The new measures could increase the annual number of new homebuyers nationally to 140,000 from 100,000 by lowering monthly payments without creating higher household debt loads, said Finance Minister Bill Morneau, who was confident the measures won’t cause a spike in housing prices.

“We’re recognizing that it is challenging for people in the housing market; it’s a real issue, but what we’ve done is we’ve carefully looked at what’s the best way to deal with that issue,” Morneau told a news conference.

“It’s not going to make an impact on the overall market from a pricing standpoint, meaning people are actually going to be better off, more optimism in terms of housing, and it’s the reason we’re very excited about this measure.”

Economists and experts had been concerned that Morneau’s focus on helping millennials, in particular, get footholds in the market could juice home prices after years of trying to cool demand in places like Toronto and Vancouver. Federal efforts, such as a new financial “stress test” to make sure a buyer can afford a mortgage, have slowed prices from where they might have been.

Scotiabank economist Marc Desormeaux said the Liberals opted for a relatively modest measure, considering the options they have.

“This is providing additional support for individuals who have already qualified for homes, helps them relieve some of their monthly payments once they’ve qualified for a mortgage and entered into the contract,” Desormeaux said.

“The concerns about stoking demand from some of these measures aren’t concerns that we would raise at this time.”

What the measures should do is increase supply _ one of the measure’s stated goals.
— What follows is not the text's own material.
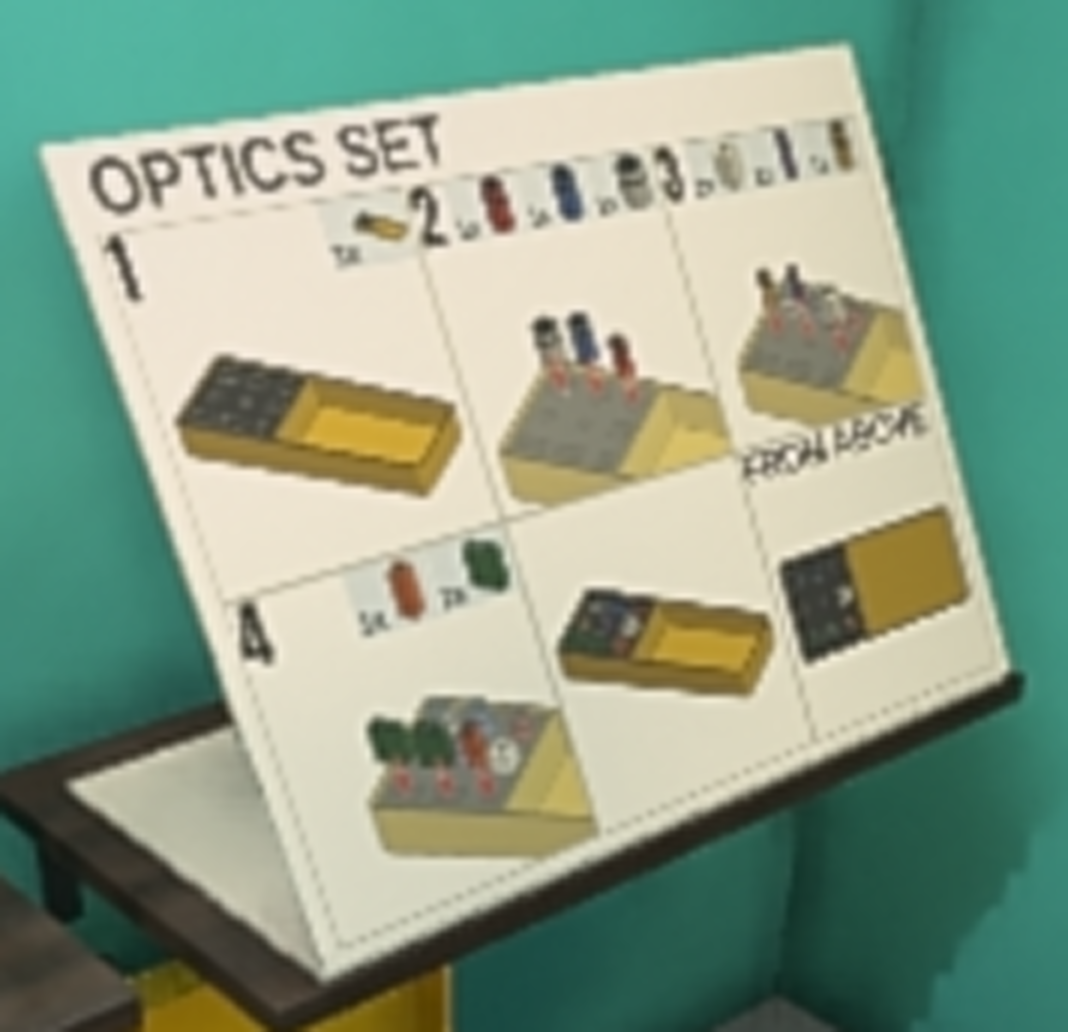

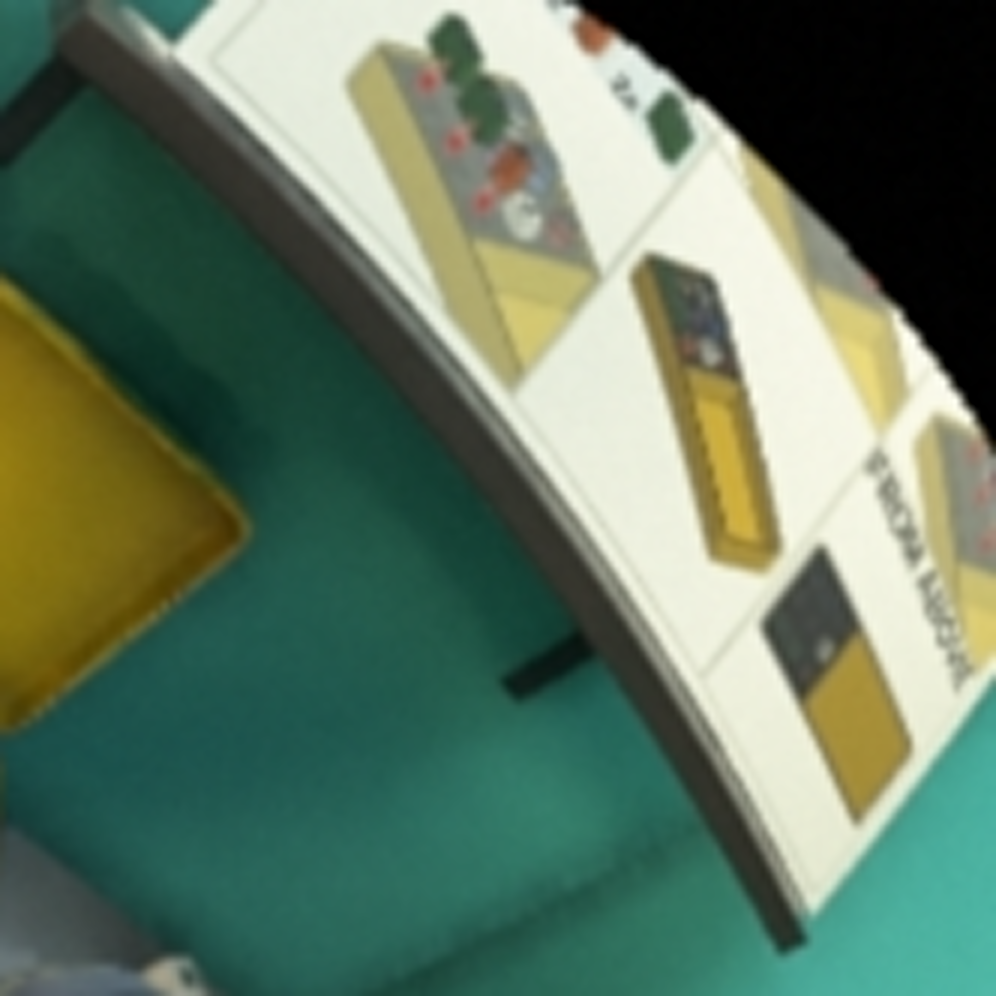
The government plans to cover five per cent of the cost of the purchase of an existing home and 10 per cent of a new build, hoping to “encourage the home construction needed to address some of the housing supply shortages” across the country, the budget document says.

Mathieu Laberge, an expert with Deloitte, said the measures appear to target people who would be willing to rent or buy smaller condominium units, for example, outside a major urban centre.

“It may shift the decision-making of some buyers in larger cities,” said Laberge, a former policy adviser to Social Development Minister Jean-Yves Duclos. “You’re changing the relevant price between rental and home ownership in those areas, like the immediate suburbs of, for example, Vancouver and Toronto, which is a way to provide more options to households that would otherwise be priced out of the market.”

Tuesday’s budget also includes $10 billion more for a program to fund the construction of new rental units _ the third time the Liberals have expanded the program, which aims to create 14,000 units over 10 years and now carries a $50-billion price tag.